Juliana erschrak, als sie es sah. Dieser verfluchte Diakon trieb sie zu den gröbsten Bösartigkeiten. Er mußte endlich aus ihrem Leben verschwinden, sie mußte seine Macht brechen, bevor sie noch rasender, noch grausamer werden würde.
Sie lief zu einer Truhe, öffnete den Deckel und hob fein gefaltete Gewänder und Mieder heraus, dann legte sie den Kleiderstapel auf ihr Bett, dachte kurz nach, wählte aus, entschied sich anders und kleidete sich endlich an. Den schwarzen Umhang um die Schultern trat sie in den Korridor.
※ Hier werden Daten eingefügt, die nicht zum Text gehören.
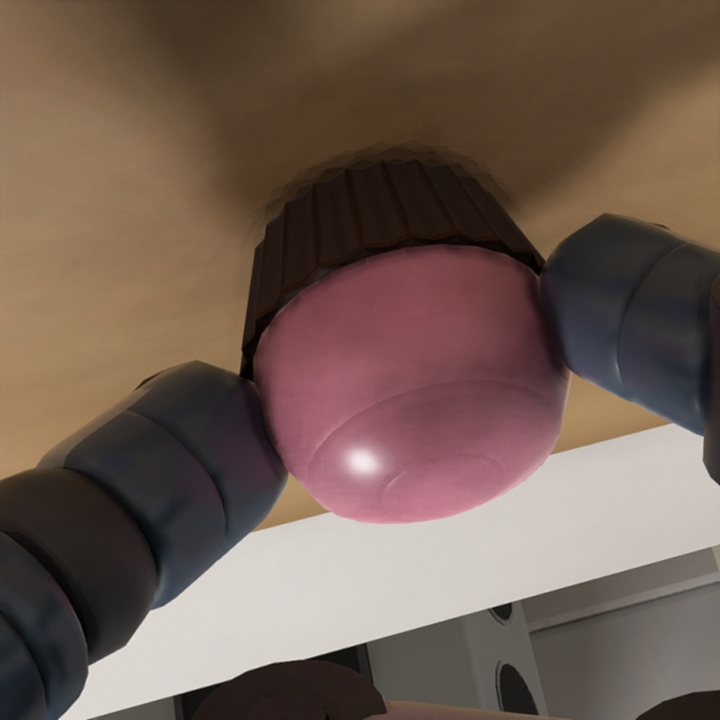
Sie schaute sich kurz um, und als niemand zu sehen war, lief sie leise zum Kontor des Vaters und klopfte. Als keine Antwort kam, öffnete sie die Tür und eilte zum Schreibtisch hinüber. Sie fand rasch, was sie suchte, steckte es in ihre Rocktasche und trat wieder in den Korridor. Noch einmal schaute sie sich um und entdeckte Mertgin, die eben aus der Hauskapelle trat. Die alte Frau schien zutiefst bekümmert. Die Augen auf den Boden geheftet und mit gebeugten Schultern schlich sie über den Gang.
Juliana vertrat ihr den Weg. »Ich suchte eben meinen Vater, doch er ist nicht hier. Wenn du ihn siehst, sag ihm, daß ich nach dem Gebet direkt zu Bett gehe. Ich fühle mich nicht wohl.«
Mertgin hob kaum die Augen, nickte nur stumm, dann ging sie weiter. Albernes Weibsbild dachte Juliana abfällig und betrat die Hauskapelle.
Draußen im Gang verharrte Mertgin für einen Moment. Erst jetzt erreichte das Bild ihre Gedanken. Warum hatte Juliana einen schwarzen Mantel getragen? Genau wie damals Columba, als sie des Morgens ausbrach, zum Schlittschuhlauf. Damals. Mertgin schüttelte wieder traurig den Kopf. Columba, dumme, geliebte Columba.
Es hatte nicht lange gedauert, bis auch ihr vertrocknetes Herz es gefühlt hatte: Das Mädchen liebte diesen elenden Lazarus. Gegen alle Sitte, gegen allen Verstand, und dafür hatte Gott sie gestraft. Der Herr war gerecht. Der Herr war grausam. Mertgin schlurfte weiter in Richtung Treppe. Ihr Täubchen von der Welt ausgesperrt in einem Konvent.